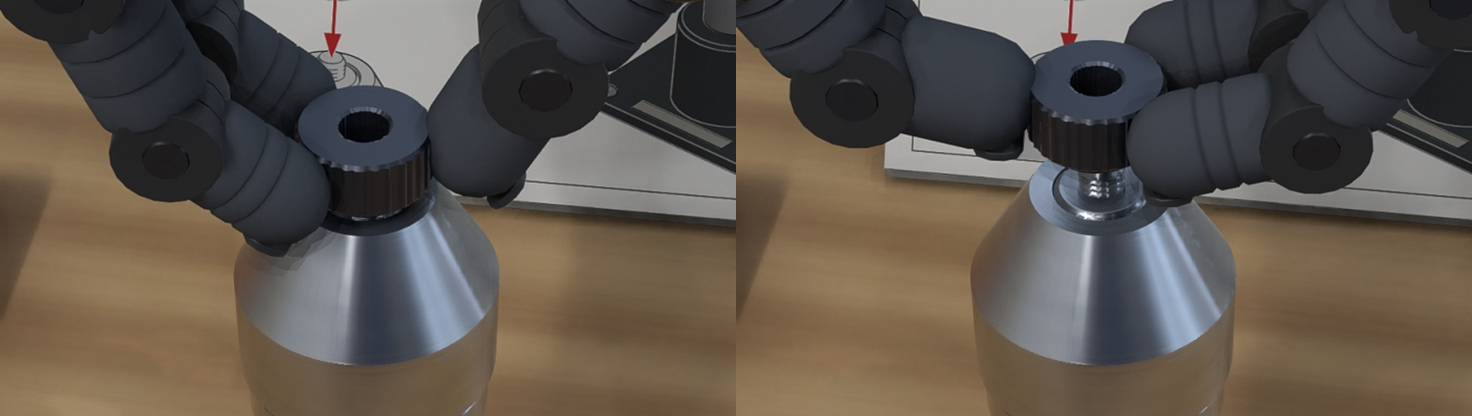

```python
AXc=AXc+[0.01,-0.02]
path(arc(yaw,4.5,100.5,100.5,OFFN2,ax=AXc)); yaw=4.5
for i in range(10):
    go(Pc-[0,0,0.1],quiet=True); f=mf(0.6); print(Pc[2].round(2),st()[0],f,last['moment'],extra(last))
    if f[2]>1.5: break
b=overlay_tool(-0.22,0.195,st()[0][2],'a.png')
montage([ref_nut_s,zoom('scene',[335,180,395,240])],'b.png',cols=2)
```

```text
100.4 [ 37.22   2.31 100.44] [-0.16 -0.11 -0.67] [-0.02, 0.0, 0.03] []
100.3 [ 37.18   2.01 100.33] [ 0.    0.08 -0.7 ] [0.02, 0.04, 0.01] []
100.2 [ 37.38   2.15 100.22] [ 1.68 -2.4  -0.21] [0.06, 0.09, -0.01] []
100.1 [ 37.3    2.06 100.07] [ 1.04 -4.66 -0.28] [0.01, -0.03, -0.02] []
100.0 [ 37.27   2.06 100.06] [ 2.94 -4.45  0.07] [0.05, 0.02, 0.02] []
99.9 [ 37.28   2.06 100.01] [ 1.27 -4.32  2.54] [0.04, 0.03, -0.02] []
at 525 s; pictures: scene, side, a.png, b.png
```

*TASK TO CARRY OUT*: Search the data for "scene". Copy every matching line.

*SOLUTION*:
montage([ref_nut_s,zoom('scene',[335,180,395,240])],'b.png',cols=2)
at 525 s; pictures: scene, side, a.png, b.png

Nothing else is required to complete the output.